London will be put into tier 2 lockdown on Saturday at midnight it was announced yesterday, which means a ban on household mixing indoors and discouraging people from travelling or using public transport. Health Secretary Matt Hancock told MPs this was due to an “exponential” growth in infections.
It’s not surprising that the Health Secretary has singled out rising cases as the key metric since the number of Covid hospitalisations in London was 51 on October 10th, with three deaths. That’s three out of nine million, or 0.00003%.
From Business Insider:
Speaking in Parliament on Thursday morning, the UK Health Secretary Matt Hancock said more localized restrictions were necessary in London and elsewhere to stop the “exponential” growth in infections.
“In London, infection rates are on a steep upward path, with the number of cases doubling every ten days,” Hancock said.
But are cases doubling every 10 days? Here’s the graph by specimen date.
https://lockdownsceptics.org/wp-content/uploads/2020/10/London-Cases-201015-1024x518.jpg
Looks to be peaking around October 8th, even allowing for the lag in reporting. The Mail has also spotted that it appears to be slowing down. Here’s further confirmation from GP data.
https://lockdownsceptics.org/wp-content/uploads/2020/10/RCGP201015-1024x422.png
What about Liverpool, placed in tier 3 on Wednesday? Here’s the graph by specimen date. Daily cases appear to have peaked around October 7th there, too.
https://lockdownsceptics.org/wp-content/uploads/2020/10/LiverpoolCases201015-1024x520.jpg
What about Madrid, the erstwhile “second wave capital” of Europe? Here is its hospital occupancy graph, in sustained decline.
https://lockdownsceptics.org/wp-content/uploads/2020/10/MadridHospitals201015.jpg
Despite the continuing accumulation of evidence that lockdowns aren’t needed to control the virus, the Government’s new best friend, the many-headed WHO, was calling for lockdowns again yesterday after a brief spell of discouraging them. Reuters has the details.
Urging governments to “step up” swiftly to contain a second wave of the coronavirus pandemic, the WHO’s European director Hans Kluge said the current situation was “more than ever, pandemic times for Europe”.

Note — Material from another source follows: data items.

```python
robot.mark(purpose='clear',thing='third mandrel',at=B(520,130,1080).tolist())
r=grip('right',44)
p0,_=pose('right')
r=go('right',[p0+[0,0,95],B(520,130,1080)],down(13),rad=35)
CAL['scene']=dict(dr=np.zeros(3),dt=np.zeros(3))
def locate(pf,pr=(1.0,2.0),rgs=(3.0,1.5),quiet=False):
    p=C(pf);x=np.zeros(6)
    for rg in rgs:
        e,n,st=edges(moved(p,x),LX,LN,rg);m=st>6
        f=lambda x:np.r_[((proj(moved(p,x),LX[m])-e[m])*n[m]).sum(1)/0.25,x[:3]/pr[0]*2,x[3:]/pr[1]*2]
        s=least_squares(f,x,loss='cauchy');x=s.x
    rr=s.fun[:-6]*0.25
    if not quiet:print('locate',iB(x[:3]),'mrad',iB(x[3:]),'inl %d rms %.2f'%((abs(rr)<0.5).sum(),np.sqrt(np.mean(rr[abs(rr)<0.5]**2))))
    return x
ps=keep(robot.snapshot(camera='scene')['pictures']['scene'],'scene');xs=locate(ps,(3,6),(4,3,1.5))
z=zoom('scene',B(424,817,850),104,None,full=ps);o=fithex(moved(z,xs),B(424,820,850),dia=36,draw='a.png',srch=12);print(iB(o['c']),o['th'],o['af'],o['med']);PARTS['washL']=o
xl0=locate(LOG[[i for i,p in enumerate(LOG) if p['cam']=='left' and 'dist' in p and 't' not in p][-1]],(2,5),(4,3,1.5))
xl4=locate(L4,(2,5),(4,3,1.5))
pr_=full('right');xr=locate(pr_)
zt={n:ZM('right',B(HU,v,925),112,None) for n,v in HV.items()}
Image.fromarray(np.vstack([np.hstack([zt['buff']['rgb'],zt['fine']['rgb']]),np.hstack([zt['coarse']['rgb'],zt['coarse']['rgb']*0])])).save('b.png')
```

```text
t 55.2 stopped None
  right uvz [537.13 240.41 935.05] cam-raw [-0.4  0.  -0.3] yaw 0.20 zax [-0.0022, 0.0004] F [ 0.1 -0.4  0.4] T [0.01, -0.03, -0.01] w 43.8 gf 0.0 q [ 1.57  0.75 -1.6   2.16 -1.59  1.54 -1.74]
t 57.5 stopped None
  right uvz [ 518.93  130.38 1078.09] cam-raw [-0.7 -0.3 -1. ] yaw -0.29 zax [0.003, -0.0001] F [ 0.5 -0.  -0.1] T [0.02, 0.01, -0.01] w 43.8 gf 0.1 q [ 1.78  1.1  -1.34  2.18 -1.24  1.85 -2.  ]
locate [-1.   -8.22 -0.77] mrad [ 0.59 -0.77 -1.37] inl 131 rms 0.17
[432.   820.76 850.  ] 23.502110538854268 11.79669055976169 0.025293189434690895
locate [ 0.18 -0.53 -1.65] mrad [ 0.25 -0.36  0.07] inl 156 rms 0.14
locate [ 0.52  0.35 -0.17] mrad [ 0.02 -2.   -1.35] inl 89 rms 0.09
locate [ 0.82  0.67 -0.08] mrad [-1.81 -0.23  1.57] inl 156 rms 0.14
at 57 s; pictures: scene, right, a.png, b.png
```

New infections are hitting 100,000 daily in Europe, and the region has just registered the highest weekly incidence of COVID-19 cases since the beginning of the pandemic, with almost 700,000 cases reported.
“The fall (autumn) and winter surge continues to unfold in Europe, with exponential increases in daily cases and matching percentage increases in daily deaths,” Kluge told an online media briefing.
“It’s time to step up. The message to governments is: don’t hold back with relatively small actions to avoid the painful damaging actions we saw in the first round (in March and April).”
Kluge’s been looking at some “reliable epidemiological models”, apparently.
“These models indicate that prolonged relaxing policies could propel – by January 2021 – daily mortality at levels four to five times higher than what we recorded in April,” he said.
But taking simple, swift tightening measures now – such as enforcing widespread mask-wearing and controlling social gatherings in public or private spaces – could save up to 281,000 lives by February across the 53 countries that make up the WHO European region, he added.
Kluge does not identify these models, so we do not know if they are published or peer reviewed. (Ferguson’s infamous March 16th model has still not been peer-reviewed). But it’s okay because Mr Kluge has seen them and he can assure us they are reliable. So on that solid scientific basis he is telling the world’s governments to take “swift tightening measures now” such as masks (for which the WHO admits there is no reliable evidence) and “controlling social gatherings”. Just like that. But do such measures work, are they necessary, and are they worth it? What does the actual data say? These questions, as always, go unanswered.